Life with the Washington Redskins, Antonio Pierce says, prepared him nicely for life after the Washington Redskins.

Pierce spent his first four NFL seasons with the Redskins and, with the organization constantly in flux, played for three coaches and four defensive coordinators. So when the middle linebacker was an unrestricted free agent this past offseason and the Redskins weren't offering him the sort of contract he felt he deserved, there was no fear of the unknown to keep him from leaving. Even Coach Tom Coughlin's reputation for rigidity wasn't enough to keep him from signing with the New York Giants, and Pierce says he hasn't had any problems coexisting with Coughlin.

"I think the one thing Washington gave me," Pierce said at the Giants' training camp here, "was a mixture of everything. . . . I'm used to change and being able to adapt. In the NFL, it's all about working. This training camp is no different than any other -- Marty Schottenheimer's, [Steve] Spurrier's . . . no, Spurrier's was different. That was like nobody else's. But besides that, it's training camp. It's no different. I don't really let the head coach or the rules bother me because when you're on that field, the only rules out there are football-playing rules, if you know what I mean."

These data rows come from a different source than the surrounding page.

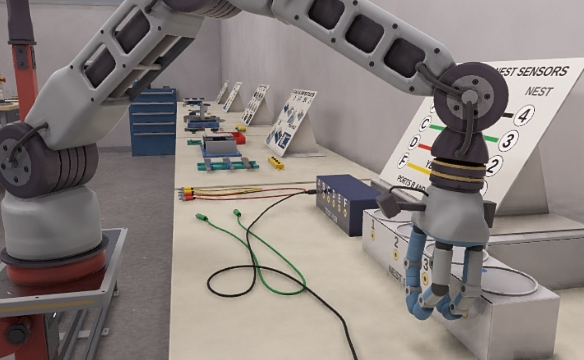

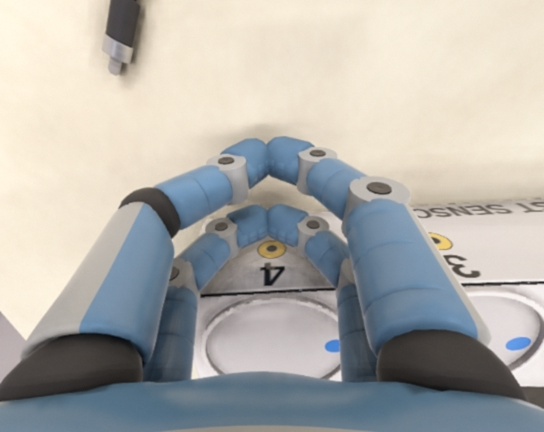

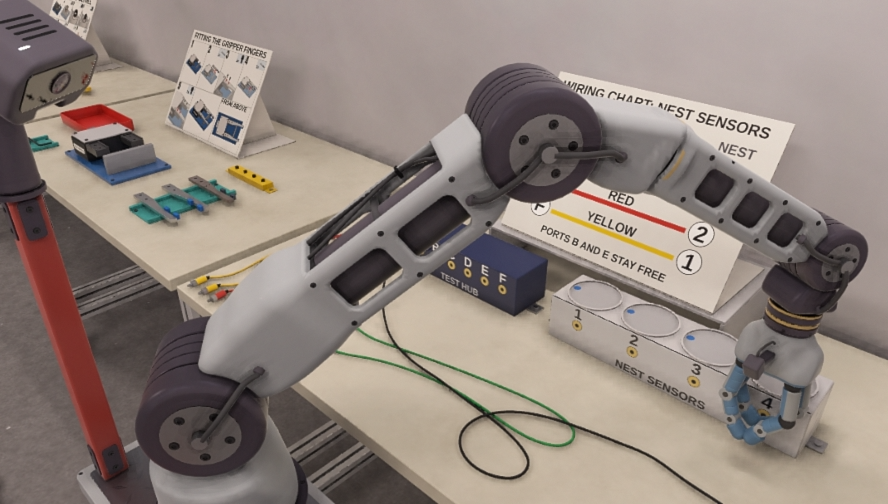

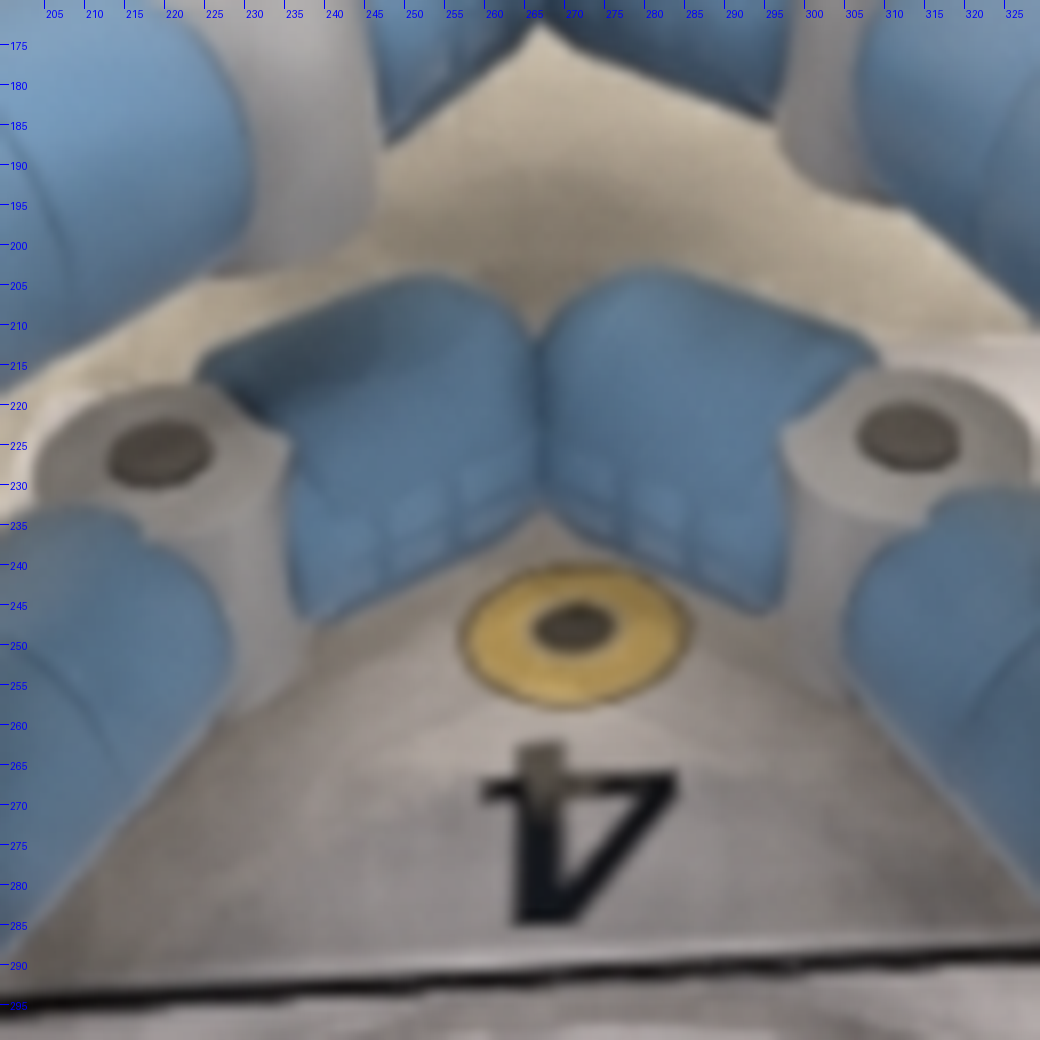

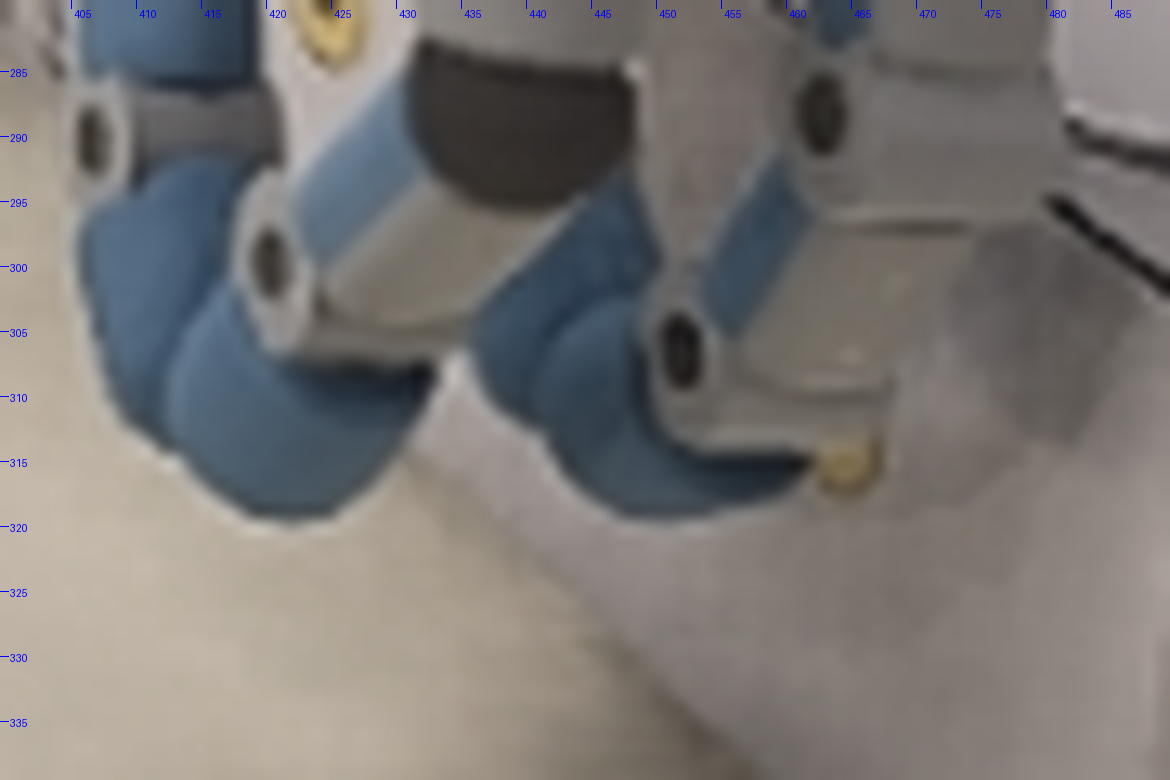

Pierce was one of three expensive free agents the Giants signed in the offseason, along with wide receiver Plaxico Burress and right tackle Kareem McKenzie. While Burress and McKenzie were added to the offense to attempt to make life easier for second-year quarterback Eli Manning, Pierce was signed to a six-year, $26 million contract in a bid to upgrade a defense that ranked 28th among the 32 NFL teams against the run last season.

"That's where we need to start out," Coughlin said. "We have to do a much better job stopping the run."

When Giants officials watched game tapes of Pierce from last season, they saw a fiery player who made tackles all over the field and was an anchor on a defense that ranked second in the league against the rush and third overall. It was the NFL coming-out party for Pierce, who first made the Redskins' roster in 2001 as an undrafted rookie from Arizona. Schottenheimer, then the Redskins' coach, regularly raved about Pierce's ability, even as a rookie, to pick up on what coaches wanted.

But Pierce, 26, might have been on his way to being a career-long backup and role player if veteran Mike Barrow's knee problems hadn't created an opening at middle linebacker last season after the Redskins' decision to release Jeremiah Trotter.

"Last year, I prepared to be a starter, even not knowing what the situation would be," Pierce said. "I was like, 'This is my make-or-break year.' I'm going to be in the league and just be a one-year guy, [playing] special teams my whole career, or I'm going to take the opportunity and make the most of it. I remember when they told me I was going to be the middle linebacker, I told them, 'I'm not coming out.' They were like, 'Well, we hope so,' and it just went from there."

Pierce's negotiations with the Redskins on a contract extension didn't go as smoothly. The talks took place, off and on, between November and early March, Pierce said. He said he gave the Redskins a chance to match the Giants' offer, which included a $6.5 million signing bonus, and they declined.

"I thought it would get done, but it didn't," Pierce said. "I just wanted to get my value. The offer the Giants made, that was more than I ever thought I would get. At the time, I was happy just to be appreciated. I never felt like I got that offer [from the Redskins] to feel like I was appreciated. . . . If you feel that way about somebody, if you say you feel that way, then just handle it. Don't try to find a little crack and crease and get the guy as cheap as you can, when you go out and spend millions of bucks on everybody else. Take care of home."

Still, Pierce said he left without bitterness toward the Redskins and even kept his house in the Washington area.

"There's no hard feelings, no grudges," he said. "I had to make the decision that was best for me and my family. Being a [rookie] free agent, I didn't have a payday coming out. This was my payday. This was my chance for me to set up myself and make a name for myself in the NFL. . . . I like that area. I respect the players there. I know what they've been through. I know what LaVar [Arrington] has been through, Chris Samuels and guys like that. I know what the young guys are going through. I wish them the best."

Pierce picked the Giants after getting positive feedback from Barrow and fellow veteran linebacker Jessie Armstead, teammates in Washington who had played for the Giants.

"In Washington, I don't want to wish them bad, but you never knew what you were going to get into," Pierce said. "It's sad to say that. We had a lot of great coaches. But here, you know that Coughlin is going to be here. They're committed to Coughlin. They're committed to [defensive coordinator] Tim Lewis. I respect that a lot about this organization."

"I'm used to change and being able to adapt," new Giant Antonio Pierce said of his time with the Redskins.